There’s nothing China can’t make in abundance and often in excess — even shopping malls.
Across the United States, one in six shopping malls has closed since the sector peaked in 2013. But China has been on a frenetic construction boom, with its number of malls doubling since 2013 to 6,700.
Many retailers in China are now feeling the consequences of that overbuilding. While some Chinese malls are thriving, others are withering from lack of customer traffic.
Apple this month closed its store in the InTime City mall in Dalian, a port city in northeastern China. It was a first for Apple in the country, where the tech giant operates dozens of retail locations. Apple’s second store in Dalian, at the Olympia 66 mall just 1.6 miles away, has remained open and even taken on employees from the defunct store.
All over the world, shopping malls are wilting under fierce competition from e-commerce. The competition is especially fierce in China, where home delivery is particularly cheap and convenient. An estimated 10 million people work in delivery, many on electric scooters, but some are starting to use self-driving trucks and even drones.
The real problem in China’s shopping mall sector, as it is in much of China’s real estate sector, is years of frenetic, debt-fueled construction.
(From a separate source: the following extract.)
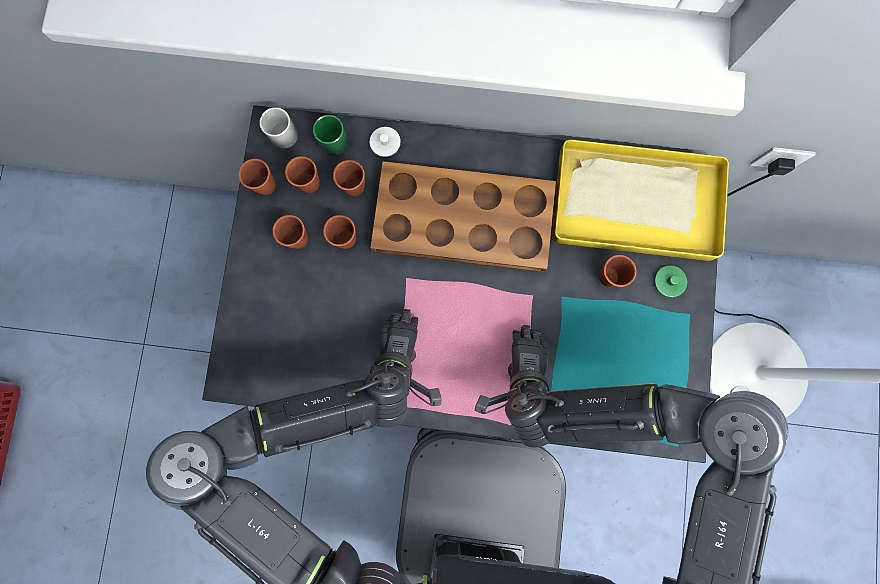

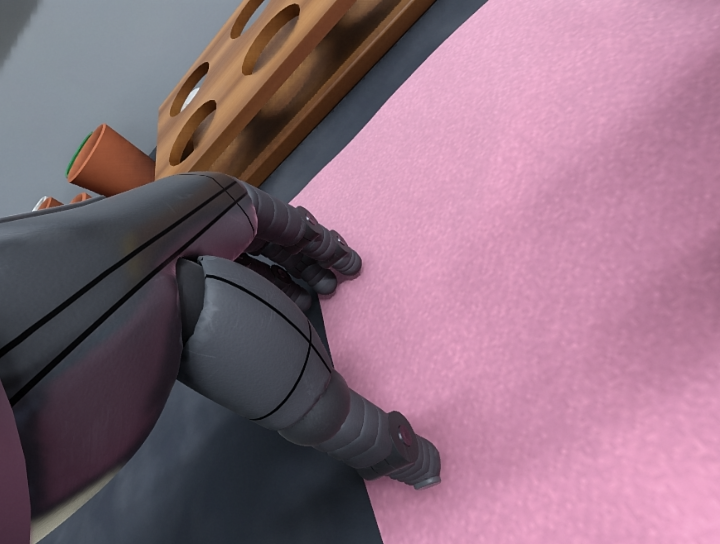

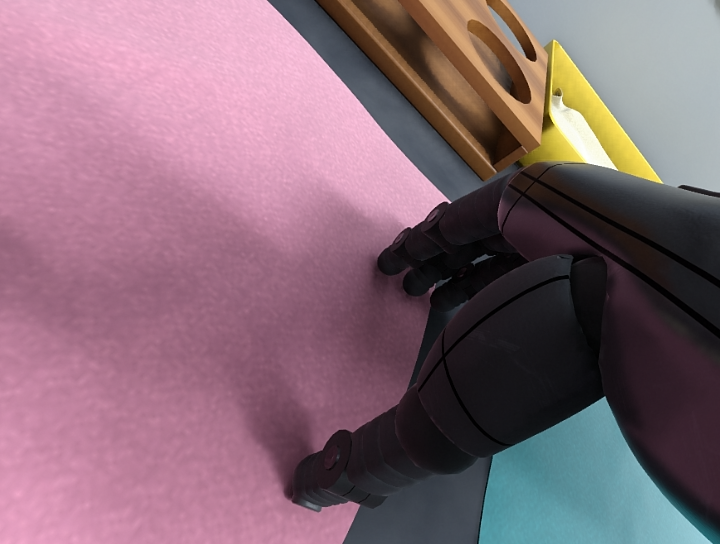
Developers have continued a building blitz despite a sharp slowdown in retail sales that started during the Covid-19 pandemic and has continued since.
One reason for the continued construction of malls is China’s tax system. Local governments, which have enormous influence over what gets built in their jurisdictions, derive considerable sales taxes from malls. Apartment buildings, on the other hand, pay almost no annual real estate taxes. So local officials often require that new malls be included in big real estate projects, and the construction isn’t stopping.